La mañana la había empleado en llevarle dinero a mi madre nonagenaria, ella que no es libre de salir a la calle porque las artritis de las rodillas y cinco escalones traicioneros le limitan mucho la libertad de movimientos. Hacía seis semanas que no la veía en persona, todo el tiempo que hemos tenido limitada la circulación y la reunión en aras de lo que Fernando Savater denominaba en su columna el Estado Clínico democrático . Una interesante disquisición sobre la vida y la libertad , dos derechos en conflicto -en tensión habría que decir- y la solución que le han dado a lo largo de la historia.
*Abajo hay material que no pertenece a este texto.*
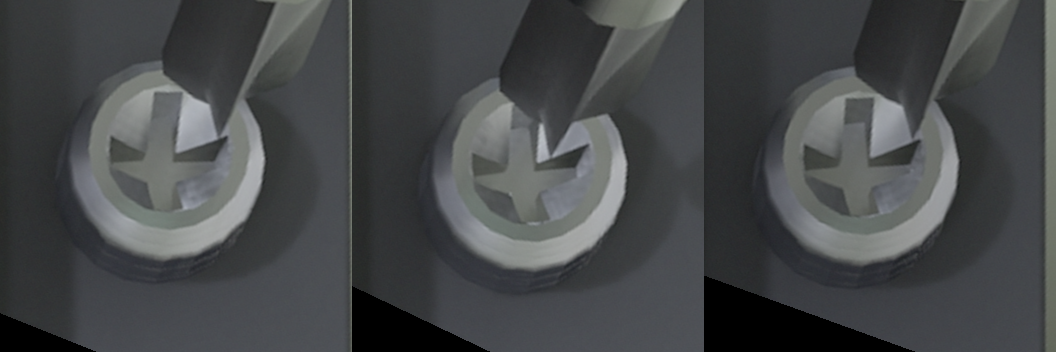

A este respecto, mi párroco envió una interesante reflexión a modo de homilía breve de la lectura en el «Regina Coeli». Decía don Carlos: «Todos los días pedimos a Dios la salud, hoy empezamos a hacer deporte porque es importante para la salud. Pero, ¿para qué la queremos? , ¿para vivir con tanta independencia que caemos en la indiferencia?, ¿para no vernos limitados en el disfrute corporal y en nuestras aspiraciones personales?, ¿para no tenernos que ocupar de quienes enferman? Si esto es así, seremos gente con salud, pero totalmente paralizados por nuestro egoísmo y nuestra soberbia«.
El jueves, charlando con un muy buen amigo, me contaba que el encierro en casa y todos los planes que había tenido que suspender le había enseñado mejor los límites propios . Y que después de perseguir ideales, animar actividades e impulsar muchas acciones había comprendido que no daba para más. Y que realmente nada podía hacer contra las circunstancias.
Aproveché el paseo por Triana hasta el Altozano para sacar dinero de la cuenta de mi madre para llamar a mi amigo Paco, que cumplía su sexta semana ingresado en el hospital. ¡Qué alegría! Estuvimos charlando de nuestra tertulia en el Rinconcillo, de espinacas con garbanzos y bacalao con tomate, de los caracoles que le había llevado una enfermera y que él había saboreado con mucha mano izquierda. Qué bien. Por un tiempo -esperemos que la rehabilitación surta efecto para recuperar las funciones perdidas-, él estará limitado en su autonomía personal y en su libertad de movimientos . ¿Acaso podemos dudar que será libre?
Es lo mismo que el diálogo maravilloso con que termina el Evangelio de Juan entre el Jesús glorioso y resucitado y Pedro: «Cuando eras joven, tú mismo te ceñías e ibas adonde querías; pero cuando seas viejo, extenderás las manos, otro te ceñirá y te llevará adonde no quieras «. ¿Para qué sirve la libertad?
La cuestión vuelve al principio. A ese hombre que aprovechó la mañana para que la aurora de sonrosados dedos le acariciara la cara . Mientras todos los demás corrían de un lado para otro, se quedo quieto. Mientras todo alrededor giraba y bullía, estaba inmóvil. Y libre. Radicalmente libre.
Hasta aquí por hoy. Si siguen con la afición recién descubierta por el deporte mañanero, ya saben: « Tengan cuidado ahí fuera «.